Least Competent People

• How Could These Victims Have Acquired So Much Money in the First Place? (a) A 27-year-old “psychic” was sentenced to two months in jail in San Jose, Calif., in December after somehow convincing a woman, who had come to her for a $10 reading, to pay her, in ever-increasing increments, $108,000 for a “spiritual cleansing.” (b) Charles Silveira filed a lawsuit in March in Morristown, N.J., to recover the $250,000 he had incrementally paid to a “psychic,” who said she needed to make a golden statue for him to ward off negativity. The woman also convinced Silveira to buy her a $700,000 home, but that house is in Silveira’s name, and he has asked a court’s permission to evict her.

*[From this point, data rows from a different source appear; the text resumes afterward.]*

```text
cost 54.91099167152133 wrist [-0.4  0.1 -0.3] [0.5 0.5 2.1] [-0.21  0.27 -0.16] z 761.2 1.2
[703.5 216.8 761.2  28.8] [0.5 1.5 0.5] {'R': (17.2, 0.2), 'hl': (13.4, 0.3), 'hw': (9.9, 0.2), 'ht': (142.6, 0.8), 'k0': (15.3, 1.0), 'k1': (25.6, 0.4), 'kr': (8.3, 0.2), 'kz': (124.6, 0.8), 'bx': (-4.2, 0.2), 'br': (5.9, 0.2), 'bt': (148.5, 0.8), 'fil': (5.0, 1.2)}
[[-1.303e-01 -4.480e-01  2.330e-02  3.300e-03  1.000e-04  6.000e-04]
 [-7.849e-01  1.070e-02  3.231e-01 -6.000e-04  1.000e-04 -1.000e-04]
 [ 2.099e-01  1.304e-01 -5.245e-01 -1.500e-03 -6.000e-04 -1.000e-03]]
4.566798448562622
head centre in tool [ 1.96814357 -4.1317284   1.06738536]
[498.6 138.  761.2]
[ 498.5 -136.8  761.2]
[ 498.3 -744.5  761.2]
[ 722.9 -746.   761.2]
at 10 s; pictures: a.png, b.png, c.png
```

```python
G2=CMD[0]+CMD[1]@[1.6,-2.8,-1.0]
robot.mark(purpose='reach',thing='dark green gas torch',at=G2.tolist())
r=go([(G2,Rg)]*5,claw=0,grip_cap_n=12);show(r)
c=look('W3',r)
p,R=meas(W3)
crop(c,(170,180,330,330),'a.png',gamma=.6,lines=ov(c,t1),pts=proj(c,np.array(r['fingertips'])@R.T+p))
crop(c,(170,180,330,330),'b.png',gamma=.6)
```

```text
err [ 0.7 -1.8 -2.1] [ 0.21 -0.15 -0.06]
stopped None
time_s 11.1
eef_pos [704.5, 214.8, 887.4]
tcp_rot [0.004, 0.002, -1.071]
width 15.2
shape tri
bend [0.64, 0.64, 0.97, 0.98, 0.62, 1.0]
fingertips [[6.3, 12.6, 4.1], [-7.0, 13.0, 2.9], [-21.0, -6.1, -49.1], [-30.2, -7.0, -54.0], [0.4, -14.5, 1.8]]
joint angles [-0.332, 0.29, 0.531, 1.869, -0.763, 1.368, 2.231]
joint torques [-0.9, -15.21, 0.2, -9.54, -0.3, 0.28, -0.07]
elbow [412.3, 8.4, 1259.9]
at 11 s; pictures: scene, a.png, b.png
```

• Crime Doesn’t Pay (except maybe $25 an hour): According to police in Longview, Wash., a 57-year-old woman entered a Winco Foods store at 5am on March 2 and did not leave the store until 5pm, and upon exit, paid for about $80 worth of groceries but also possessed about 100 other small, concealed items such as greeting cards, sunglasses and batteries (the total value of which was about $300). She had spent at least part of the day surreptitiously removing the items’ packaging so they would not appear to be the store’s stock.

Recurring Themes

• Once again, a man was found to have climbed into the waste tank of an outdoor toilet, but according to a March report in the Twin Falls (Idaho) Times-News, the emergency crew seemed to accept his story that it was all a mistake and not a manifestation of perversion. Rescuers from the town of Filer, Idaho, said the man told them he was just looking for his keys that he had accidentally dropped and had been in the tank for 15 minutes before help arrived. The man declined to identify himself, and no official report was required, but after the man was hosed off by a fire truck, he “discovered” that his keys had been in his pocket all along, and he drove away.

A News of the Weird Classic (July 1991)

• In March 1991, Florence Schreiber Powers, 44, a Ewing, N.J., administrative law judge on trial for shoplifting two watches, called her psychiatrist to testify that Powers was under stress at the time of the incidents. The doctor said Powers did not know what she was doing “from one minute to the next,” for the following reasons: recent auto accident, traffic ticket, new-car purchase, overwork, husband’s kidney stones, husband’s asthma (and noisy breathing machine in their bedroom), menopausal hot flashes, “ungodly” vaginal itch, bad rash, fear of breast and anal cancer, fear of dental surgery, son’s asthma, mother’s and aunt’s illnesses, need to organize parents’ 50th wedding anniversary, need to cook Thanksgiving dinner for 20 relatives, purchase of 200 gifts for Christmas and Hanukkah, attempt to sell her house without a broker, lawsuit against wallpaper cleaners, need to return newly purchased furniture, and toilet constantly running. (Nonetheless, she was convicted.)